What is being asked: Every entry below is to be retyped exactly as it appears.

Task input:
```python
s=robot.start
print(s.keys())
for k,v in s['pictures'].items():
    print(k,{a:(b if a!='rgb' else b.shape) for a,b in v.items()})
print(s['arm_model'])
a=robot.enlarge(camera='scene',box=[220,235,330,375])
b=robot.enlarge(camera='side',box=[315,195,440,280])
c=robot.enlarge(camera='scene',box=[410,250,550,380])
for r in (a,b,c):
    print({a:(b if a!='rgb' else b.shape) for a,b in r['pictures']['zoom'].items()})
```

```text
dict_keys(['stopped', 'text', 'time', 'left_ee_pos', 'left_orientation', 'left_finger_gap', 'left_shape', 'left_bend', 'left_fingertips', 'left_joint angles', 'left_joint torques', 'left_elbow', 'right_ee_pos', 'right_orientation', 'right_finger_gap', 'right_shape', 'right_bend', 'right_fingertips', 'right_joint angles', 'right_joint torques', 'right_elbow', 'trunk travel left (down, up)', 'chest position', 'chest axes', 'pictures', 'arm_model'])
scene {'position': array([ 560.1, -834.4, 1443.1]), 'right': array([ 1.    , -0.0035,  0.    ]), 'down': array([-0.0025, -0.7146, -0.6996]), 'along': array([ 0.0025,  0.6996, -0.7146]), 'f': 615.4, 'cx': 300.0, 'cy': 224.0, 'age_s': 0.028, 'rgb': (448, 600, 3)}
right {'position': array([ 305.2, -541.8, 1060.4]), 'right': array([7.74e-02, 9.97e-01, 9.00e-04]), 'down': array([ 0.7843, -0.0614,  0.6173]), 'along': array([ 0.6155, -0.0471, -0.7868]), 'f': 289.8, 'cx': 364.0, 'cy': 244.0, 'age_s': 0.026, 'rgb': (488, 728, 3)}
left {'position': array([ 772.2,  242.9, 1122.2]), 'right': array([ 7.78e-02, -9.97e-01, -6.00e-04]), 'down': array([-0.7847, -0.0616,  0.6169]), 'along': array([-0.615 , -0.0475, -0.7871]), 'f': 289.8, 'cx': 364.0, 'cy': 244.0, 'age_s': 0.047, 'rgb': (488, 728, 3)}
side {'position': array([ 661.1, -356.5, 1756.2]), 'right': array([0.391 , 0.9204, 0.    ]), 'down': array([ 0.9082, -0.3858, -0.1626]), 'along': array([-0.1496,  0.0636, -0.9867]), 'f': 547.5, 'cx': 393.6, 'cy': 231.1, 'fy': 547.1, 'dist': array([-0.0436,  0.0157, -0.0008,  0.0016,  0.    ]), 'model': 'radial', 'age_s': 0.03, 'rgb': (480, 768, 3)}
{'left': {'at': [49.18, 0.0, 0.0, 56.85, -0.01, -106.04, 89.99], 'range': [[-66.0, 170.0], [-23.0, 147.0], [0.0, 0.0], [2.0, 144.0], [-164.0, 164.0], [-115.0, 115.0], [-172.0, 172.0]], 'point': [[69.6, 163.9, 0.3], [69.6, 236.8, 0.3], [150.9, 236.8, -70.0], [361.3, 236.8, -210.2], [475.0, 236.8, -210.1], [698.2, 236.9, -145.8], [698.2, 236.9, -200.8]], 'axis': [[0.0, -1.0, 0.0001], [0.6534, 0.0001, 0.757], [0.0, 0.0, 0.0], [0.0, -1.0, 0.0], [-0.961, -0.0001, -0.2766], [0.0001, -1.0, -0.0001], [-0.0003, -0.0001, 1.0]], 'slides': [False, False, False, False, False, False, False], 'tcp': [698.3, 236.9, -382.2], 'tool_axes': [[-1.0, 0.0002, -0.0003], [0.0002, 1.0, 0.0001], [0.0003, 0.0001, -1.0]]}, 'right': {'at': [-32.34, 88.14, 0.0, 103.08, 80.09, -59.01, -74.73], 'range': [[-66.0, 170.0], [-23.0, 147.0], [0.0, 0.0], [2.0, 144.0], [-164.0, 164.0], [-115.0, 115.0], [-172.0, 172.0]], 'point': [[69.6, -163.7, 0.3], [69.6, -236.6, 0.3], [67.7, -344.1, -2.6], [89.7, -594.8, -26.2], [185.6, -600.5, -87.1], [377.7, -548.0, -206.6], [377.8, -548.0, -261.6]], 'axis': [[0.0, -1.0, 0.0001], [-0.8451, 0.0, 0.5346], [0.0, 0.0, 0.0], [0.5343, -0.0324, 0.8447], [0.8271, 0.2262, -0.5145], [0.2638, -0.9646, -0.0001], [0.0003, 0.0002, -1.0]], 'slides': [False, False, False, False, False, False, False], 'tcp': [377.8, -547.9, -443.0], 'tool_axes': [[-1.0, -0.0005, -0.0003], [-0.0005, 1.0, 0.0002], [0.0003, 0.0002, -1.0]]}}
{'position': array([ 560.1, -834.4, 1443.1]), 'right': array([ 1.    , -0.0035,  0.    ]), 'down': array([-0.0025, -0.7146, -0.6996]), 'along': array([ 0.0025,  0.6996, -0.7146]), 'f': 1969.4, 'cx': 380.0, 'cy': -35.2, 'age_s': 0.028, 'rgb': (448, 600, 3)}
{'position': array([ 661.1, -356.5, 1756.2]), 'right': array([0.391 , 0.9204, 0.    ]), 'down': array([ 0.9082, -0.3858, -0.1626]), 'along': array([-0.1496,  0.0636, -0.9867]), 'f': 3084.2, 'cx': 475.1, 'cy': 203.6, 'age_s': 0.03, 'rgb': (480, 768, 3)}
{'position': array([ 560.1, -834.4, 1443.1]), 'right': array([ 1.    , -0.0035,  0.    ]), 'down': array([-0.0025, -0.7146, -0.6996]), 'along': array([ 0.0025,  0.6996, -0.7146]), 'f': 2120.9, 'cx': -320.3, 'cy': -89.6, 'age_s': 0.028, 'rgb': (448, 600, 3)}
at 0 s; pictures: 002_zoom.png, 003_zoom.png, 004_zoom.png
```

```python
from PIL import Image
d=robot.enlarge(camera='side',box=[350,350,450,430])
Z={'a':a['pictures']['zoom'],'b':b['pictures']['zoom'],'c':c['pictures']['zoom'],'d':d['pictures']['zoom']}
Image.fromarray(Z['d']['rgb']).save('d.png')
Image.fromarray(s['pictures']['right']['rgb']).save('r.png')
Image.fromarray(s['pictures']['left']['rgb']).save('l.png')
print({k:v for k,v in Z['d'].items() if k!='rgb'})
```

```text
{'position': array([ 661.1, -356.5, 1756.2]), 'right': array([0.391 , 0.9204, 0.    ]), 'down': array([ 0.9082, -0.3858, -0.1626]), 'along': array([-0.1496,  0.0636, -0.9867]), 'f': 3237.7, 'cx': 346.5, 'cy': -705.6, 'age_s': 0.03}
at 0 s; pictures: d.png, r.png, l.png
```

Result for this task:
```python
s=robot.start
print(s.keys())
for k,v in s['pictures'].items():
    print(k,{a:(b if a!='rgb' else b.shape) for a,b in v.items()})
print(s['arm_model'])
a=robot.enlarge(camera='scene',box=[220,235,330,375])
b=robot.enlarge(camera='side',box=[315,195,440,280])
c=robot.enlarge(camera='scene',box=[410,250,550,380])
for r in (a,b,c):
    print({a:(b if a!='rgb' else b.shape) for a,b in r['pictures']['zoom'].items()})
```

```text
dict_keys(['stopped', 'text', 'time', 'left_ee_pos', 'left_orientation', 'left_finger_gap', 'left_shape', 'left_bend', 'left_fingertips', 'left_joint angles', 'left_joint torques', 'left_elbow', 'right_ee_pos', 'right_orientation', 'right_finger_gap', 'right_shape', 'right_bend', 'right_fingertips', 'right_joint angles', 'right_joint torques', 'right_elbow', 'trunk travel left (down, up)', 'chest position', 'chest axes', 'pictures', 'arm_model'])
scene {'position': array([ 560.1, -834.4, 1443.1]), 'right': array([ 1.    , -0.0035,  0.    ]), 'down': array([-0.0025, -0.7146, -0.6996]), 'along': array([ 0.0025,  0.6996, -0.7146]), 'f': 615.4, 'cx': 300.0, 'cy': 224.0, 'age_s': 0.028, 'rgb': (448, 600, 3)}
right {'position': array([ 305.2, -541.8, 1060.4]), 'right': array([7.74e-02, 9.97e-01, 9.00e-04]), 'down': array([ 0.7843, -0.0614,  0.6173]), 'along': array([ 0.6155, -0.0471, -0.7868]), 'f': 289.8, 'cx': 364.0, 'cy': 244.0, 'age_s': 0.026, 'rgb': (488, 728, 3)}
left {'position': array([ 772.2,  242.9, 1122.2]), 'right': array([ 7.78e-02, -9.97e-01, -6.00e-04]), 'down': array([-0.7847, -0.0616,  0.6169]), 'along': array([-0.615 , -0.0475, -0.7871]), 'f': 289.8, 'cx': 364.0, 'cy': 244.0, 'age_s': 0.047, 'rgb': (488, 728, 3)}
side {'position': array([ 661.1, -356.5, 1756.2]), 'right': array([0.391 , 0.9204, 0.    ]), 'down': array([ 0.9082, -0.3858, -0.1626]), 'along': array([-0.1496,  0.0636, -0.9867]), 'f': 547.5, 'cx': 393.6, 'cy': 231.1, 'fy': 547.1, 'dist': array([-0.0436,  0.0157, -0.0008,  0.0016,  0.    ]), 'model': 'radial', 'age_s': 0.03, 'rgb': (480, 768, 3)}
{'left': {'at': [49.18, 0.0, 0.0, 56.85, -0.01, -106.04, 89.99], 'range': [[-66.0, 170.0], [-23.0, 147.0], [0.0, 0.0], [2.0, 144.0], [-164.0, 164.0], [-115.0, 115.0], [-172.0, 172.0]], 'point': [[69.6, 163.9, 0.3], [69.6, 236.8, 0.3], [150.9, 236.8, -70.0], [361.3, 236.8, -210.2], [475.0, 236.8, -210.1], [698.2, 236.9, -145.8], [698.2, 236.9, -200.8]], 'axis': [[0.0, -1.0, 0.0001], [0.6534, 0.0001, 0.757], [0.0, 0.0, 0.0], [0.0, -1.0, 0.0], [-0.961, -0.0001, -0.2766], [0.0001, -1.0, -0.0001], [-0.0003, -0.0001, 1.0]], 'slides': [False, False, False, False, False, False, False], 'tcp': [698.3, 236.9, -382.2], 'tool_axes': [[-1.0, 0.0002, -0.0003], [0.0002, 1.0, 0.0001], [0.0003, 0.0001, -1.0]]}, 'right': {'at': [-32.34, 88.14, 0.0, 103.08, 80.09, -59.01, -74.73], 'range': [[-66.0, 170.0], [-23.0, 147.0], [0.0, 0.0], [2.0, 144.0], [-164.0, 164.0], [-115.0, 115.0], [-172.0, 172.0]], 'point': [[69.6, -163.7, 0.3], [69.6, -236.6, 0.3], [67.7, -344.1, -2.6], [89.7, -594.8, -26.2], [185.6, -600.5, -87.1], [377.7, -548.0, -206.6], [377.8, -548.0, -261.6]], 'axis': [[0.0, -1.0, 0.0001], [-0.8451, 0.0, 0.5346], [0.0, 0.0, 0.0], [0.5343, -0.0324, 0.8447], [0.8271, 0.2262, -0.5145], [0.2638, -0.9646, -0.0001], [0.0003, 0.0002, -1.0]], 'slides': [False, False, False, False, False, False, False], 'tcp': [377.8, -547.9, -443.0], 'tool_axes': [[-1.0, -0.0005, -0.0003], [-0.0005, 1.0, 0.0002], [0.0003, 0.0002, -1.0]]}}
{'position': array([ 560.1, -834.4, 1443.1]), 'right': array([ 1.    , -0.0035,  0.    ]), 'down': array([-0.0025, -0.7146, -0.6996]), 'along': array([ 0.0025,  0.6996, -0.7146]), 'f': 1969.4, 'cx': 380.0, 'cy': -35.2, 'age_s': 0.028, 'rgb': (448, 600, 3)}
{'position': array([ 661.1, -356.5, 1756.2]), 'right': array([0.391 , 0.9204, 0.    ]), 'down': array([ 0.9082, -0.3858, -0.1626]), 'along': array([-0.1496,  0.0636, -0.9867]), 'f': 3084.2, 'cx': 475.1, 'cy': 203.6, 'age_s': 0.03, 'rgb': (480, 768, 3)}
{'position': array([ 560.1, -834.4, 1443.1]), 'right': array([ 1.    , -0.0035,  0.    ]), 'down': array([-0.0025, -0.7146, -0.6996]), 'along': array([ 0.0025,  0.6996, -0.7146]), 'f': 2120.9, 'cx': -320.3, 'cy': -89.6, 'age_s': 0.028, 'rgb': (448, 600, 3)}
at 0 s; pictures: 002_zoom.png, 003_zoom.png, 004_zoom.png
```

```python
from PIL import Image
d=robot.enlarge(camera='side',box=[350,350,450,430])
Z={'a':a['pictures']['zoom'],'b':b['pictures']['zoom'],'c':c['pictures']['zoom'],'d':d['pictures']['zoom']}
Image.fromarray(Z['d']['rgb']).save('d.png')
Image.fromarray(s['pictures']['right']['rgb']).save('r.png')
Image.fromarray(s['pictures']['left']['rgb']).save('l.png')
print({k:v for k,v in Z['d'].items() if k!='rgb'})
```

```text
{'position': array([ 661.1, -356.5, 1756.2]), 'right': array([0.391 , 0.9204, 0.    ]), 'down': array([ 0.9082, -0.3858, -0.1626]), 'along': array([-0.1496,  0.0636, -0.9867]), 'f': 3237.7, 'cx': 346.5, 'cy': -705.6, 'age_s': 0.03}
at 0 s; pictures: d.png, r.png, l.png
```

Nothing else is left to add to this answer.